Recall my pet rules.  I don’t trust anyone who doesn’t like pets.  And I am scared to death of people who are obsessed with cats.  I love cats.  I just don’t base my life on mine.  I’m crazy enough on my own.

Yes, my email gets backed up.  But I don’t really think Tweetdecking it would make me more efficient.

If the new iPhone comes out this summer as rumored and hoped, I told Cassidy I’d give her my current iPhone.  What I didn’t tell her is that I would put a big heap of this on it first.  If she doesn’t like that, there’s always this.

Daily Booth makes it easy to do that picture a day thing.  I don’t know that I’d ever do that, but I think it’s a cool little app.

ReadWriteWeb does love the jargon.  Cloud agents?

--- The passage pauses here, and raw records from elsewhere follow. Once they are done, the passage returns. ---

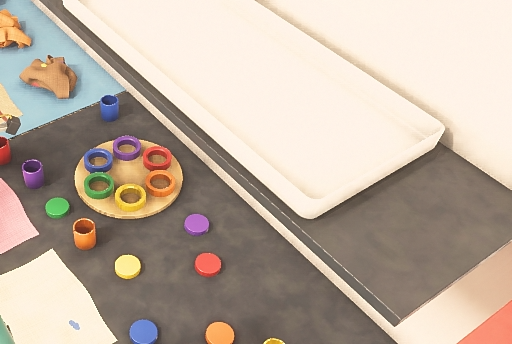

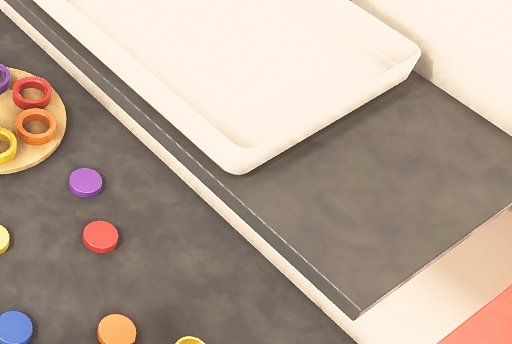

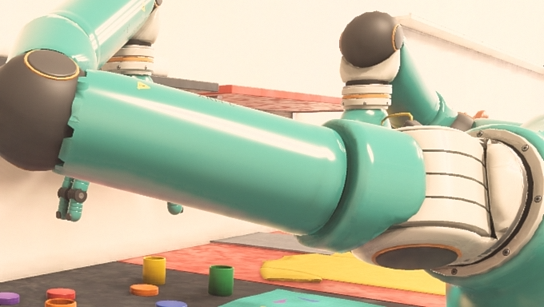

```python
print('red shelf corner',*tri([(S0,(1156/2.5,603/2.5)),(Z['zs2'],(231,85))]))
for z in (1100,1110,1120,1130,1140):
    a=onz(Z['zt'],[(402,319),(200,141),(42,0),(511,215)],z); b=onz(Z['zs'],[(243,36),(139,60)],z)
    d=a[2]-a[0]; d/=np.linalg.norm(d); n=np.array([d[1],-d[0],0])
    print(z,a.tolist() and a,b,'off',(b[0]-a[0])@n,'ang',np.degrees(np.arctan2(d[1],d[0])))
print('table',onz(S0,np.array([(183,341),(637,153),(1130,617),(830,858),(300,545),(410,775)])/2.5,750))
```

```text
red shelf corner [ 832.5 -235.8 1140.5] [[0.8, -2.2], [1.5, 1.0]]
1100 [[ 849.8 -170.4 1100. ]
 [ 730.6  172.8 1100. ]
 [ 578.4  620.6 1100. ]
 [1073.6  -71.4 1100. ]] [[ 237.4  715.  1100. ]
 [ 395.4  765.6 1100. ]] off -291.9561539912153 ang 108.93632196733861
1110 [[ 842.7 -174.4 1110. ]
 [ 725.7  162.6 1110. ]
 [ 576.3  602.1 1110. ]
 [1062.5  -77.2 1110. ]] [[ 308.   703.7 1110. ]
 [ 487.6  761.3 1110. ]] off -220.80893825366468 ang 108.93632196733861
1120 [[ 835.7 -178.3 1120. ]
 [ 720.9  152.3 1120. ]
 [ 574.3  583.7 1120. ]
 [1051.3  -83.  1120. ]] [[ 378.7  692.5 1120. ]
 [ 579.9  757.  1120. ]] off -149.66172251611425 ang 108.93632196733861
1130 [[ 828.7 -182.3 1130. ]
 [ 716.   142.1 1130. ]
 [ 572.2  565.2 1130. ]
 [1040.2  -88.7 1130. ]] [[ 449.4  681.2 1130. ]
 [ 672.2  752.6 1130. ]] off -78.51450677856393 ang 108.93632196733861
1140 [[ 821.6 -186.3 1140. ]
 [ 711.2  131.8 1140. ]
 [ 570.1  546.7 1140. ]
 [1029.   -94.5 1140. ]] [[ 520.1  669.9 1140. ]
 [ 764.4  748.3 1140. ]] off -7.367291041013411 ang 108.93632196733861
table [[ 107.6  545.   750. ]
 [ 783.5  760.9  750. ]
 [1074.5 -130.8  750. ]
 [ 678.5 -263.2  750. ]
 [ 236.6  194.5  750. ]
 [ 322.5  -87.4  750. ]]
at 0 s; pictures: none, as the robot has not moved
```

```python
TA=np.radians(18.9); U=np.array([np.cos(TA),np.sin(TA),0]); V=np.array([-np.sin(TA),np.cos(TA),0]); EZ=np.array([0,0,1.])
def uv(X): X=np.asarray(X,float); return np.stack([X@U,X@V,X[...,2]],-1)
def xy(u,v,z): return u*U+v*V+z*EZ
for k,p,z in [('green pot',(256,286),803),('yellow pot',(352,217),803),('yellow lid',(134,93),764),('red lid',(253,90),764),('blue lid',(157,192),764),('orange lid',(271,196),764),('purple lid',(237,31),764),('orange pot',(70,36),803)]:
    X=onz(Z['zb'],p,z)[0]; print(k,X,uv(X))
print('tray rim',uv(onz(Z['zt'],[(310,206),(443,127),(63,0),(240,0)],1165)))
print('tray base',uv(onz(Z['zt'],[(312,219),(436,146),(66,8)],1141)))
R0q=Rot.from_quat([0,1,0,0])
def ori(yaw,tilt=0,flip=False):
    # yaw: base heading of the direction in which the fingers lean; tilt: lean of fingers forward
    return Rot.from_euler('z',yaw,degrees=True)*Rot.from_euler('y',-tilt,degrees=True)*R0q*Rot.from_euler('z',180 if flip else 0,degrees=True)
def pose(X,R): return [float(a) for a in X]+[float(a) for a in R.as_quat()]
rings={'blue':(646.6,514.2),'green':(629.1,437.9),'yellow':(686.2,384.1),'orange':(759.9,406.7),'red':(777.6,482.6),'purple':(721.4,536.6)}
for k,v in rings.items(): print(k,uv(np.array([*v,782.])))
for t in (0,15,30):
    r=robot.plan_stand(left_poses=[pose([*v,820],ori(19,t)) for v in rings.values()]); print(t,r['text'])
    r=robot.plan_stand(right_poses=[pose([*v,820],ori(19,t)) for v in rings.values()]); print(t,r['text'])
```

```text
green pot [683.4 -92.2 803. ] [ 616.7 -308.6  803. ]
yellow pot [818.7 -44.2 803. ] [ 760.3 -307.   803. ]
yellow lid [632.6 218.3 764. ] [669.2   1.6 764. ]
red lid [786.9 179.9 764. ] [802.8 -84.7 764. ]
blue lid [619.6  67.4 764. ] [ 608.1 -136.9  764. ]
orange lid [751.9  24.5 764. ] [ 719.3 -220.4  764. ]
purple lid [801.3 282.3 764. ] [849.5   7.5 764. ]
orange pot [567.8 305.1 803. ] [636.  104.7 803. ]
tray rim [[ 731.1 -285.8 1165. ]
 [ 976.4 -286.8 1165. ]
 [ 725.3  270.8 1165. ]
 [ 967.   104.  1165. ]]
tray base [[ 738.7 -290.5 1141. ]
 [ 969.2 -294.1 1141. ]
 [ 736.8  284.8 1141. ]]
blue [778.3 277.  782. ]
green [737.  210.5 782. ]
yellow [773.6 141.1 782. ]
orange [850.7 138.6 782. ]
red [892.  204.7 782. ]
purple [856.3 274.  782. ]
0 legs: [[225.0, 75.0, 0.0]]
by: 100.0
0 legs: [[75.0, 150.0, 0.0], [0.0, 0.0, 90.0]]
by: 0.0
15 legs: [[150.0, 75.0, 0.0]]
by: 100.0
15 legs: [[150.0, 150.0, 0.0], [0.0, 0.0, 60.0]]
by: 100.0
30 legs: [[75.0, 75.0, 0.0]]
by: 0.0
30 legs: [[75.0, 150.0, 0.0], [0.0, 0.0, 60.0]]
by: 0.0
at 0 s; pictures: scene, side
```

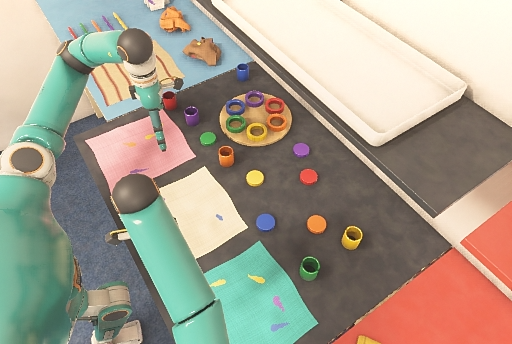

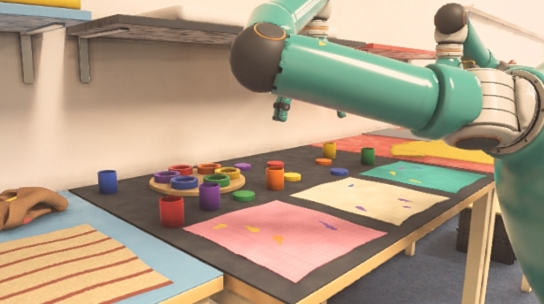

jjra This may be the coolest album cover I’ve ever seen.  I can’t find any songs to sample, but you can hear snippets at Amazon.

Here’s a list of iPhone accessible news sites.  I think dedicated apps is the way to go, but if not, an iPhone friendly design is a decent alternative.

Here’s a less than impossible way to make a favicon.

I love the idea behind Songfacts, but it bums me out that one of my favorite REM songs was written as a tribute to Leonard Cohen.  Sorry, but I do not get the whole Leonard Cohen thing.  Just like I think MacArthur Park is a stupid song (though I dig Jimmy Webb), despite the arguments I hear from some of my musician buddies.

This article sheds some light on why Taj Mahal‘s publishing company is called Cheraw S.C., Inc.  I’m from Cheraw, and have always wondered about that.